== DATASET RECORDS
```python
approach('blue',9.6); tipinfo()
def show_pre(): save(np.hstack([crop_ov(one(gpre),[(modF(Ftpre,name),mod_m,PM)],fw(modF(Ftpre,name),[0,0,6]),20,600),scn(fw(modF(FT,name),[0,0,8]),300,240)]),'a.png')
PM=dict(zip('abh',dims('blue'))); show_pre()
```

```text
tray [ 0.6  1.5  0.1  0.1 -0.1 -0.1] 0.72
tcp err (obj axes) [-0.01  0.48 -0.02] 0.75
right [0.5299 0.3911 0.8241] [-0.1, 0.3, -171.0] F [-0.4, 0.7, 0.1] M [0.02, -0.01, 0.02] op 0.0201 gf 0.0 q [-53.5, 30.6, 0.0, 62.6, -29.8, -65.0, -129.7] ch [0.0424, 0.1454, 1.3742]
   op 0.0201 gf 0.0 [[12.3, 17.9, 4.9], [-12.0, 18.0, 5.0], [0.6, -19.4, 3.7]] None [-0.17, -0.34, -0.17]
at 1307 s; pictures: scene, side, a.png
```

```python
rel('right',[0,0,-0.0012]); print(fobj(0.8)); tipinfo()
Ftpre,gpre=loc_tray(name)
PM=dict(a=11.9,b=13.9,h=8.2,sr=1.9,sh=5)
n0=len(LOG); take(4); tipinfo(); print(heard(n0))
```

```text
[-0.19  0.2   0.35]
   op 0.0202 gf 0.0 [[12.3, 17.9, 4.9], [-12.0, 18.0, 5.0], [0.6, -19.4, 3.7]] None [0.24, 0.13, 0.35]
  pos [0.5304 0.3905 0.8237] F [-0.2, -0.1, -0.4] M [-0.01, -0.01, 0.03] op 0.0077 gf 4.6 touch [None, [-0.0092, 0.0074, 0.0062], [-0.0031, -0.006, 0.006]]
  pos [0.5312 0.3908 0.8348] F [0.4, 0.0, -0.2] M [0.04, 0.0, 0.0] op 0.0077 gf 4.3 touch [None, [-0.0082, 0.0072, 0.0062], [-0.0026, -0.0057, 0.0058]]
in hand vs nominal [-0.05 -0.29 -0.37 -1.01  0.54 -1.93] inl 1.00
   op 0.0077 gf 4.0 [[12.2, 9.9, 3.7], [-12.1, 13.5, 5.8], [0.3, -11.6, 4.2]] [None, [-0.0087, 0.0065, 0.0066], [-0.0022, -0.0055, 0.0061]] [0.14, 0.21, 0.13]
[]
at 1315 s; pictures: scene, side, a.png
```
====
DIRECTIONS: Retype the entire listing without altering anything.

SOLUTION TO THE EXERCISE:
```python
approach('blue',9.6); tipinfo()
def show_pre(): save(np.hstack([crop_ov(one(gpre),[(modF(Ftpre,name),mod_m,PM)],fw(modF(Ftpre,name),[0,0,6]),20,600),scn(fw(modF(FT,name),[0,0,8]),300,240)]),'a.png')
PM=dict(zip('abh',dims('blue'))); show_pre()
```

```text
tray [ 0.6  1.5  0.1  0.1 -0.1 -0.1] 0.72
tcp err (obj axes) [-0.01  0.48 -0.02] 0.75
right [0.5299 0.3911 0.8241] [-0.1, 0.3, -171.0] F [-0.4, 0.7, 0.1] M [0.02, -0.01, 0.02] op 0.0201 gf 0.0 q [-53.5, 30.6, 0.0, 62.6, -29.8, -65.0, -129.7] ch [0.0424, 0.1454, 1.3742]
   op 0.0201 gf 0.0 [[12.3, 17.9, 4.9], [-12.0, 18.0, 5.0], [0.6, -19.4, 3.7]] None [-0.17, -0.34, -0.17]
at 1307 s; pictures: scene, side, a.png
```

```python
rel('right',[0,0,-0.0012]); print(fobj(0.8)); tipinfo()
Ftpre,gpre=loc_tray(name)
PM=dict(a=11.9,b=13.9,h=8.2,sr=1.9,sh=5)
n0=len(LOG); take(4); tipinfo(); print(heard(n0))
```

```text
[-0.19  0.2   0.35]
   op 0.0202 gf 0.0 [[12.3, 17.9, 4.9], [-12.0, 18.0, 5.0], [0.6, -19.4, 3.7]] None [0.24, 0.13, 0.35]
  pos [0.5304 0.3905 0.8237] F [-0.2, -0.1, -0.4] M [-0.01, -0.01, 0.03] op 0.0077 gf 4.6 touch [None, [-0.0092, 0.0074, 0.0062], [-0.0031, -0.006, 0.006]]
  pos [0.5312 0.3908 0.8348] F [0.4, 0.0, -0.2] M [0.04, 0.0, 0.0] op 0.0077 gf 4.3 touch [None, [-0.0082, 0.0072, 0.0062], [-0.0026, -0.0057, 0.0058]]
in hand vs nominal [-0.05 -0.29 -0.37 -1.01  0.54 -1.93] inl 1.00
   op 0.0077 gf 4.0 [[12.2, 9.9, 3.7], [-12.1, 13.5, 5.8], [0.3, -11.6, 4.2]] [None, [-0.0087, 0.0065, 0.0066], [-0.0022, -0.0055, 0.0061]] [0.14, 0.21, 0.13]
[]
at 1315 s; pictures: scene, side, a.png
```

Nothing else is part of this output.